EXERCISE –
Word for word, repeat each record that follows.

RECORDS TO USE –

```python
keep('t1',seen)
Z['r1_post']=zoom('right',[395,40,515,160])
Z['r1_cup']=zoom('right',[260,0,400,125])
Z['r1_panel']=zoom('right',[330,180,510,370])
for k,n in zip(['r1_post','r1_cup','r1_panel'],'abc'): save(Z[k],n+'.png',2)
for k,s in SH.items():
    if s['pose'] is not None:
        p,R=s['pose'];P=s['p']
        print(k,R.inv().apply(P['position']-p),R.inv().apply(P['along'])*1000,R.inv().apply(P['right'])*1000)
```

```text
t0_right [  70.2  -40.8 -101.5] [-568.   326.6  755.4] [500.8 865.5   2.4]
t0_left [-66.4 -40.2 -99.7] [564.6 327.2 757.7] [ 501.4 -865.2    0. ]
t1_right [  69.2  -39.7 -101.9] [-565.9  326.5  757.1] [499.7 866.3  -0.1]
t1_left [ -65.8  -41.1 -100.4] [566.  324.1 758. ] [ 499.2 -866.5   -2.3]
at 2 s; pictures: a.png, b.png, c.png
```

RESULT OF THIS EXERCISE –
```python
keep('t1',seen)
Z['r1_post']=zoom('right',[395,40,515,160])
Z['r1_cup']=zoom('right',[260,0,400,125])
Z['r1_panel']=zoom('right',[330,180,510,370])
for k,n in zip(['r1_post','r1_cup','r1_panel'],'abc'): save(Z[k],n+'.png',2)
for k,s in SH.items():
    if s['pose'] is not None:
        p,R=s['pose'];P=s['p']
        print(k,R.inv().apply(P['position']-p),R.inv().apply(P['along'])*1000,R.inv().apply(P['right'])*1000)
```

```text
t0_right [  70.2  -40.8 -101.5] [-568.   326.6  755.4] [500.8 865.5   2.4]
t0_left [-66.4 -40.2 -99.7] [564.6 327.2 757.7] [ 501.4 -865.2    0. ]
t1_right [  69.2  -39.7 -101.9] [-565.9  326.5  757.1] [499.7 866.3  -0.1]
t1_left [ -65.8  -41.1 -100.4] [566.  324.1 758. ] [ 499.2 -866.5   -2.3]
at 2 s; pictures: a.png, b.png, c.png
```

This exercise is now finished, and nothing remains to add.